Sunday, April 17, 2011
El Salvador's Natural and Historical Wealth
Today's overcast sky was a blessing for our hike up to the rim of one of El Salvador's volcanoes. The long walk to the bottom of the crater would take an hour, but the climb back up the 900m hole would take several hours more. Our group preferred to hover around the edge and dream of another time we'd have the physical ability to tackle the hike. We were fascinated by the tropical flowers and the volcanic ash and rock slowly exposing itself under the dry, dusty conditions.
Nicole, a student at Holy Trinity, thought the crater was 'really cool'. She'd never seen such a hole before. Lisa, another Trinity student, remarked, 'it's not as cool unless you're there'. Certainly, pictures didn't do the massive hole justice.

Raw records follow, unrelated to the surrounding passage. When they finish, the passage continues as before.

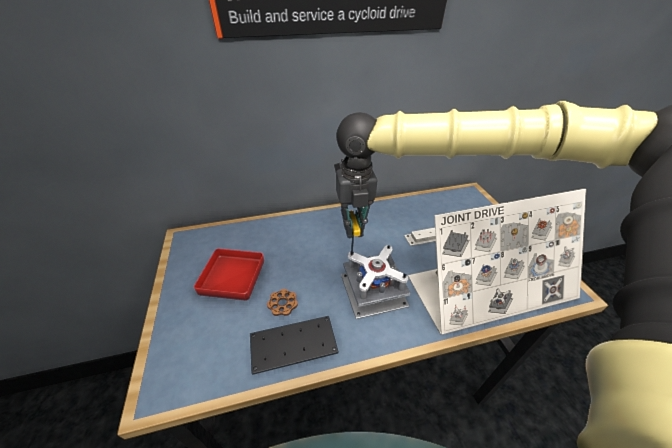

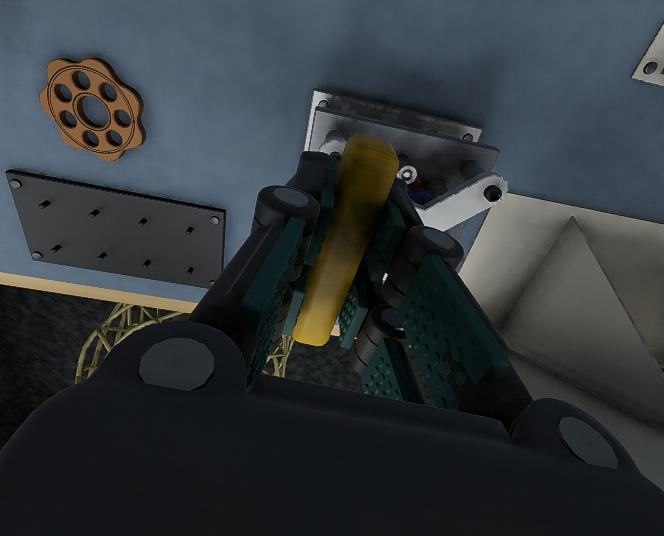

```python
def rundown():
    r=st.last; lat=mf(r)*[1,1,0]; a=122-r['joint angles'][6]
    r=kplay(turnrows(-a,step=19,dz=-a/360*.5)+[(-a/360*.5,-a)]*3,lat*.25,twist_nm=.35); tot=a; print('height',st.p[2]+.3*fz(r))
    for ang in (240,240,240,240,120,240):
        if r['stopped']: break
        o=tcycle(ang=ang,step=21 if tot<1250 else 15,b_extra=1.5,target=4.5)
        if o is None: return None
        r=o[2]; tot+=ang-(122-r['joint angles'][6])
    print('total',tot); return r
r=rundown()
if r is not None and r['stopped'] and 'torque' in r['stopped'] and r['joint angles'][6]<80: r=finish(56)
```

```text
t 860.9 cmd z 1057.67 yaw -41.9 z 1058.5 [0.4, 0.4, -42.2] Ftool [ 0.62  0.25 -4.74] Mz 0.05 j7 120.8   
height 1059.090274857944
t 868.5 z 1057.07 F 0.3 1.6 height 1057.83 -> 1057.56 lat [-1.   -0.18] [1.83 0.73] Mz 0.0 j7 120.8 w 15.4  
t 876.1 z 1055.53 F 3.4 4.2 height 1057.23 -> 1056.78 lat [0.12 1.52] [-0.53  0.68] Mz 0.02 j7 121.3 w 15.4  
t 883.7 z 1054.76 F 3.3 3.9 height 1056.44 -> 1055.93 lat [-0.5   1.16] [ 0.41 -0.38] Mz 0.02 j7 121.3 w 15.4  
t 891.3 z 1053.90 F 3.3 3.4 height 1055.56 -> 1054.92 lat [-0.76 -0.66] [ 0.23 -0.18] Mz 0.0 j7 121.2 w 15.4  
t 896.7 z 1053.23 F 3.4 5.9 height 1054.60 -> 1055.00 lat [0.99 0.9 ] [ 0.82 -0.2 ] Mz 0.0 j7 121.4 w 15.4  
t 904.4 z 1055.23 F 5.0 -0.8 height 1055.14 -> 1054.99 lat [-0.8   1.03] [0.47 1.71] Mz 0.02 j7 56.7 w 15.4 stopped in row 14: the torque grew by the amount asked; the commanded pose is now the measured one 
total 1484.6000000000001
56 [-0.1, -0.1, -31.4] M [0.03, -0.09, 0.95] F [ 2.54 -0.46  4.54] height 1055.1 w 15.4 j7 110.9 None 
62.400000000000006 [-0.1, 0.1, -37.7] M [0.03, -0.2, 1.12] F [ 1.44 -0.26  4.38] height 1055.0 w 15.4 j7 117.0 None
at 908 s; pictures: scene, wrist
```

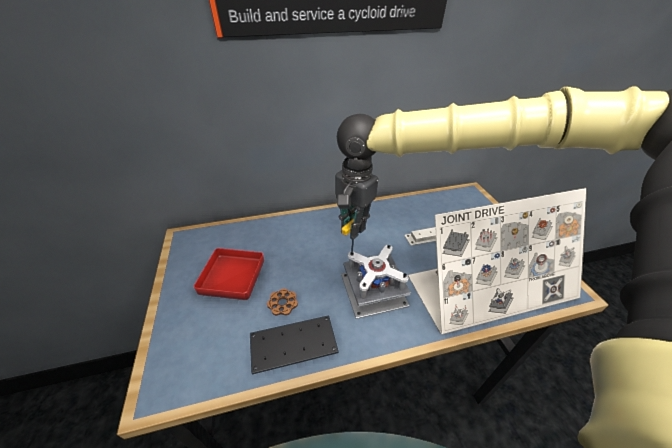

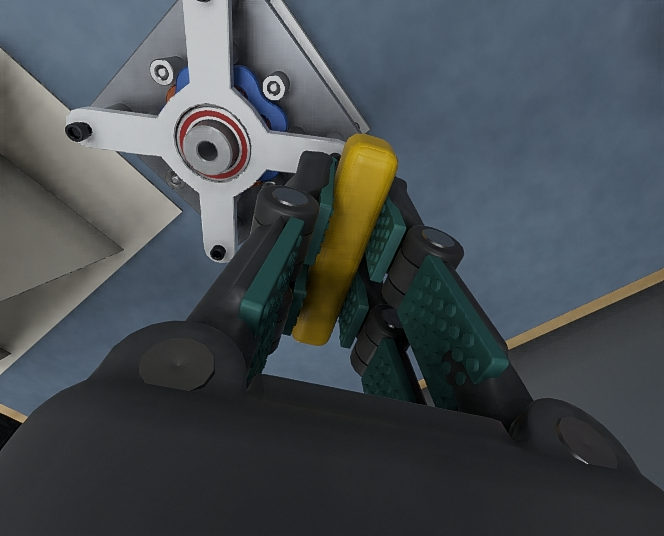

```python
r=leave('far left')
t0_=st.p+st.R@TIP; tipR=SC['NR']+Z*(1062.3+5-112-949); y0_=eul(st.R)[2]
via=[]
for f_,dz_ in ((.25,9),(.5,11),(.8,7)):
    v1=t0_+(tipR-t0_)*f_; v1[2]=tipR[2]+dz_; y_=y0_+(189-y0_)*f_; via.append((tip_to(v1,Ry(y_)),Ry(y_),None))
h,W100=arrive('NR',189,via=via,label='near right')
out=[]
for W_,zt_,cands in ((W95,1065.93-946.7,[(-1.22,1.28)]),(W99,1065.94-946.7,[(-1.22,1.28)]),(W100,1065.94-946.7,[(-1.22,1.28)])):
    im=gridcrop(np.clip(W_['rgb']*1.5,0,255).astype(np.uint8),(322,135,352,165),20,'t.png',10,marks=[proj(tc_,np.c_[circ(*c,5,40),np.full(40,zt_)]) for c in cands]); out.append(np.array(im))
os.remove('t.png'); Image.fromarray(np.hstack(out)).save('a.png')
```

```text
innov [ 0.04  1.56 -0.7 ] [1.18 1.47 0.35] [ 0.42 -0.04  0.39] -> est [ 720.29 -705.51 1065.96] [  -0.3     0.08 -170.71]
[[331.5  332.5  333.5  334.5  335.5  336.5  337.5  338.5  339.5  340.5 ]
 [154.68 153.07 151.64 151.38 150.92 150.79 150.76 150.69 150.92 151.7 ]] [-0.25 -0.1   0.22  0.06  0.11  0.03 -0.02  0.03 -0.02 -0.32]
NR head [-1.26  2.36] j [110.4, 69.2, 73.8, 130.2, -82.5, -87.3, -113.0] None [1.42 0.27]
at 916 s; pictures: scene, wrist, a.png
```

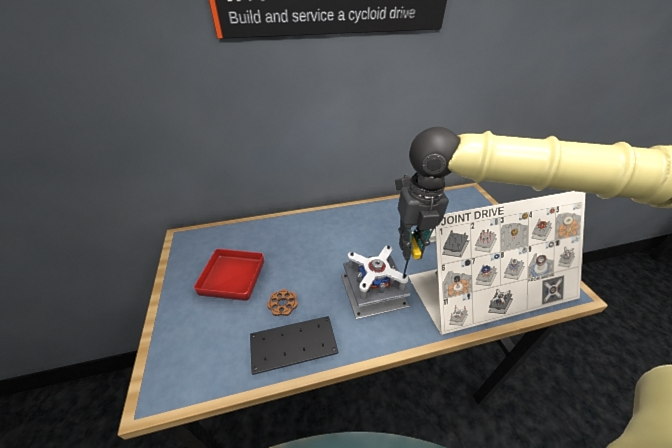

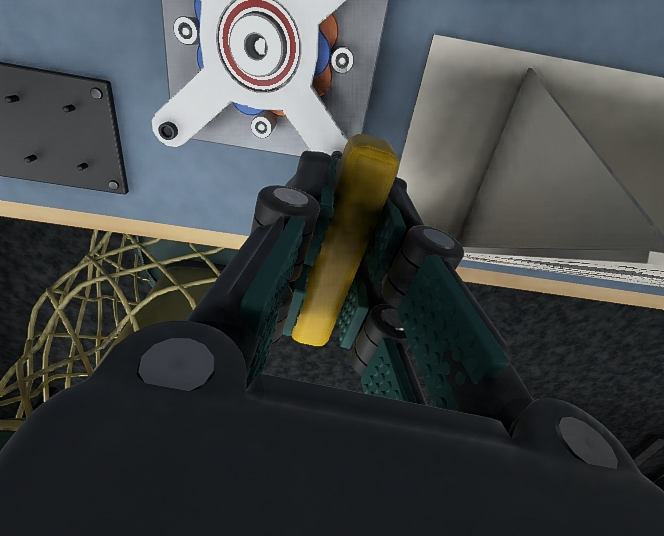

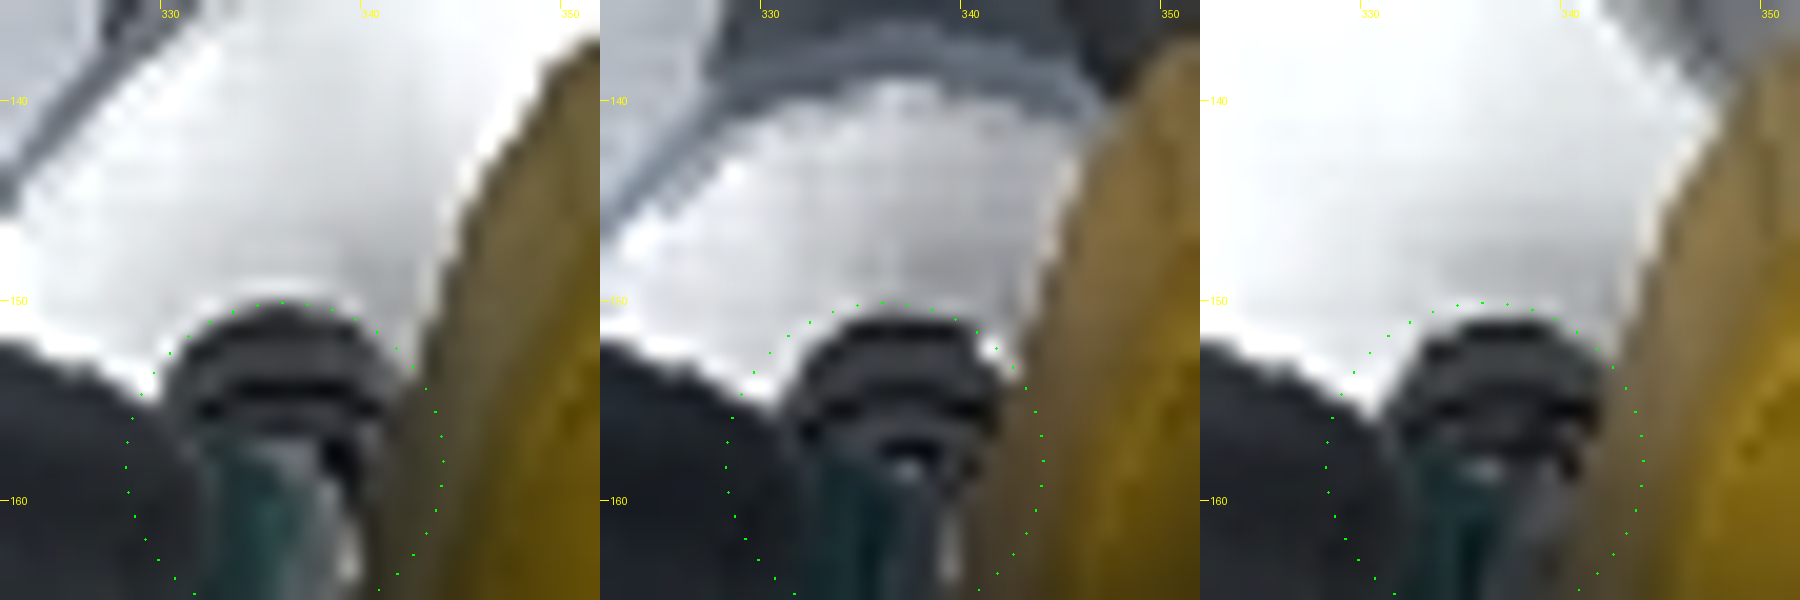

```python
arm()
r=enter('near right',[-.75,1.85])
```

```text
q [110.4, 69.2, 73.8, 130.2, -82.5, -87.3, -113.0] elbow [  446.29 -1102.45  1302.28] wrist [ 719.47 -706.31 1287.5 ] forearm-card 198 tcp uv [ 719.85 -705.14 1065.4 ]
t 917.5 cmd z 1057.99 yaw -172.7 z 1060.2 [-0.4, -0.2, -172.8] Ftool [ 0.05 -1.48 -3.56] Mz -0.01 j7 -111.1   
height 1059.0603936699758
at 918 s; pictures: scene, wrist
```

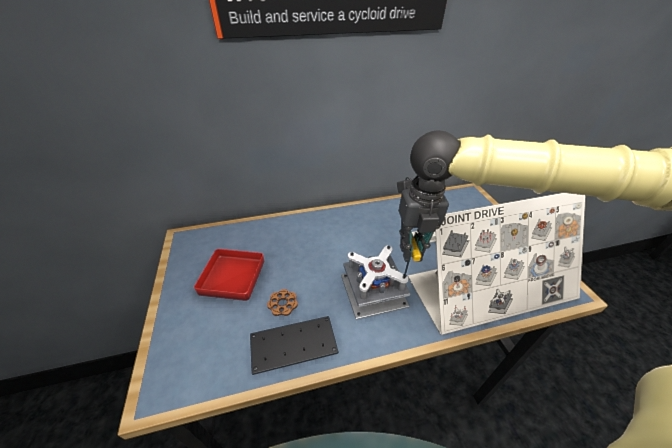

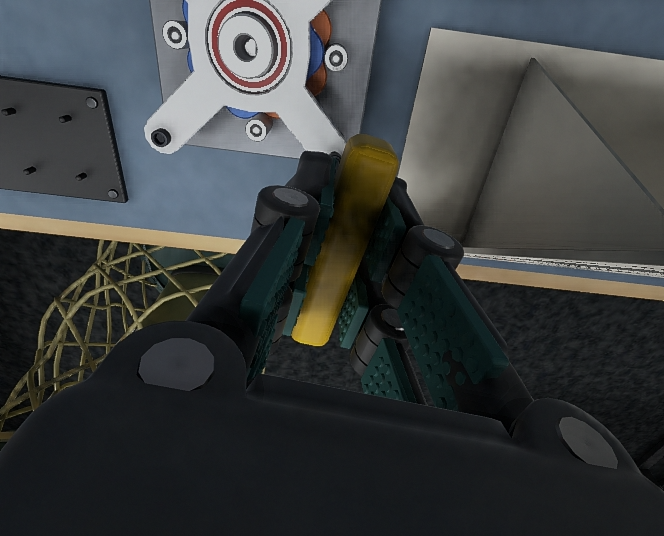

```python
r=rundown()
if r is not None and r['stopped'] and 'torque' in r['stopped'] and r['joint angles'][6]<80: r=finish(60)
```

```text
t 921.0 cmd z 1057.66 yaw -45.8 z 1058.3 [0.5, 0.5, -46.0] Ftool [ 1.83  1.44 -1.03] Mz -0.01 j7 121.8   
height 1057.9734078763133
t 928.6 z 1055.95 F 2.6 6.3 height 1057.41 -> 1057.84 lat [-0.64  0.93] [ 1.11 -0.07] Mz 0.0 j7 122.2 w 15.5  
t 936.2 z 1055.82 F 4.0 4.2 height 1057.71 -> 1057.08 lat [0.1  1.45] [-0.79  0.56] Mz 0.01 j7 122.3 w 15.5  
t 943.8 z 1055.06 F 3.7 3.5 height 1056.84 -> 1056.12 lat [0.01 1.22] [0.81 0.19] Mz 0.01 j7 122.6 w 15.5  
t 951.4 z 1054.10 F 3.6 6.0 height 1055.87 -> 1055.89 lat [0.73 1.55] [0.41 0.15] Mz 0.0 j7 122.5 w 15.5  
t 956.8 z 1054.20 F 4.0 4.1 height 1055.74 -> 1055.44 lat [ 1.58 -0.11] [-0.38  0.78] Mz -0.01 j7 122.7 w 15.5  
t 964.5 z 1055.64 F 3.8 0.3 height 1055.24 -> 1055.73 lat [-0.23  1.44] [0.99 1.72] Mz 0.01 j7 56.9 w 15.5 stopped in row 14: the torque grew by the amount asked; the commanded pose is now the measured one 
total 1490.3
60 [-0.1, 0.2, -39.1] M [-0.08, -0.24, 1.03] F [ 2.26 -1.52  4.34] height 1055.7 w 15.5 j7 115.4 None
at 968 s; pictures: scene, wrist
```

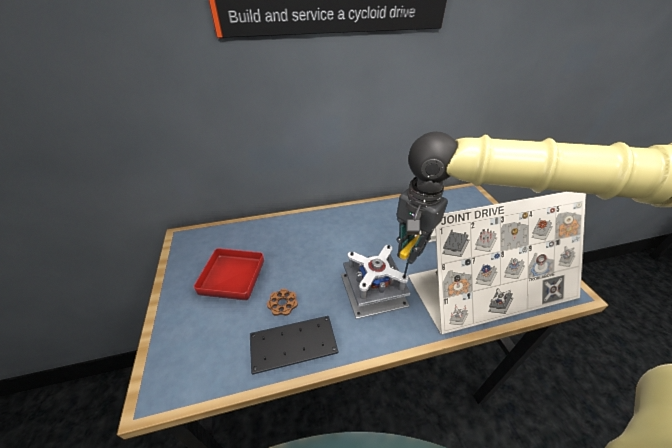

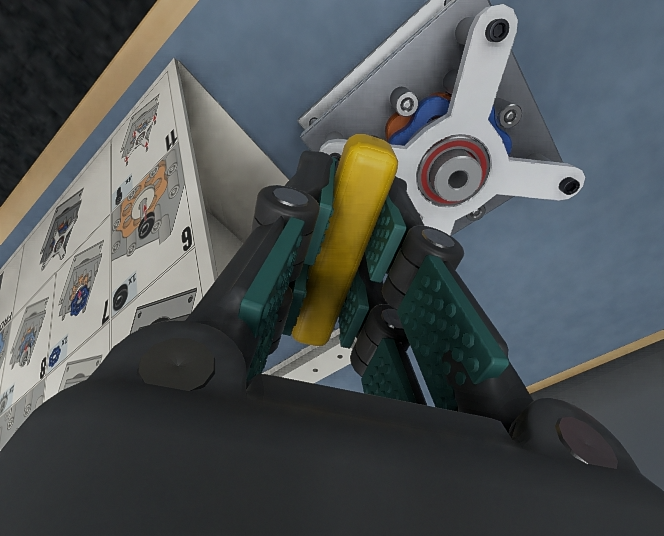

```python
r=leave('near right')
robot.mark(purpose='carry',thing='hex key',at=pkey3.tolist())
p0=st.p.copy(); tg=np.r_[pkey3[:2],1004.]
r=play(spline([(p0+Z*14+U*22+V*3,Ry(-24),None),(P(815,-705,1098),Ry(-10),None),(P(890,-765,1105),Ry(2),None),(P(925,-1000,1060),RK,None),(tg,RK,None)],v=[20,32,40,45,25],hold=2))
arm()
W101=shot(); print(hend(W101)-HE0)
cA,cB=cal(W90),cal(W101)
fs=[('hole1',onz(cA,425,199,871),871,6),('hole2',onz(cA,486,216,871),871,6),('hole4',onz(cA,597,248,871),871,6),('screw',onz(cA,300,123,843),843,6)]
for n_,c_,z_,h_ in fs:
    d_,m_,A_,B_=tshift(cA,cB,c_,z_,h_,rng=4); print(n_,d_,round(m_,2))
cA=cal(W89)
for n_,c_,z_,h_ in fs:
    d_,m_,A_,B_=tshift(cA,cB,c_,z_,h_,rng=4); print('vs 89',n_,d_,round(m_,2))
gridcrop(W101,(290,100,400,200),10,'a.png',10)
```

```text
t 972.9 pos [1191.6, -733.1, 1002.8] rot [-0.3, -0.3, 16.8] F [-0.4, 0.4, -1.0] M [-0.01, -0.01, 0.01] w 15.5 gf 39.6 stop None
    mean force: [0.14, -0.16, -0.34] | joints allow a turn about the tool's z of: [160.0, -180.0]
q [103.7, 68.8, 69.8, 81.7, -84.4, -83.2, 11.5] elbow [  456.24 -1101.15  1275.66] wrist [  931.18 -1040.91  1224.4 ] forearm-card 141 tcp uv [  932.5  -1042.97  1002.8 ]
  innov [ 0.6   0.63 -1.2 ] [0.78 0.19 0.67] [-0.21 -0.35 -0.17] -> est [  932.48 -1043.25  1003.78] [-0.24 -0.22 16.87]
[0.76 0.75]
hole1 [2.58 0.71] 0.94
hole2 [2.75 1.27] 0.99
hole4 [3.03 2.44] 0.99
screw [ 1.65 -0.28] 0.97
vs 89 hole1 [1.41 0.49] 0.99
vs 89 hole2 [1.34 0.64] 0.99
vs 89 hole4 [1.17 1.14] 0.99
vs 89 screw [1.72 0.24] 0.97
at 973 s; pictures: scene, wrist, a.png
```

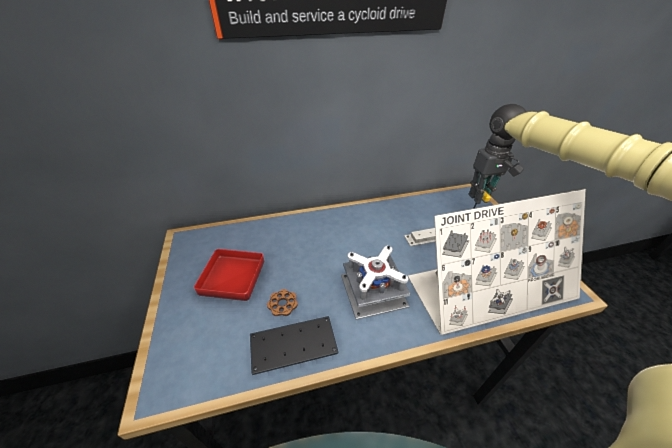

An hour later, the group arrived at San Andres, an ancient Mayan acropolis and trading centre. The structure rises out of the fields of cocoa and coffee, hinting about the civilization once here.
Only 5% of the city has been excavated. The federal government has little money to fund the massive excavation project. Work has been done in similar structures in Mexico, but as of now, no plans are in the works for El Salvador.
Also on this property, a large series of baths are found. These structures represent the earliest colonialization of this area. The natives, subject to Spanish conquistadors, worked the indigo processing plants once operating here. Water circulated through the leaves of the indigo plant and eventally produced a putty, which, when dried, became the dark indigo dye powder.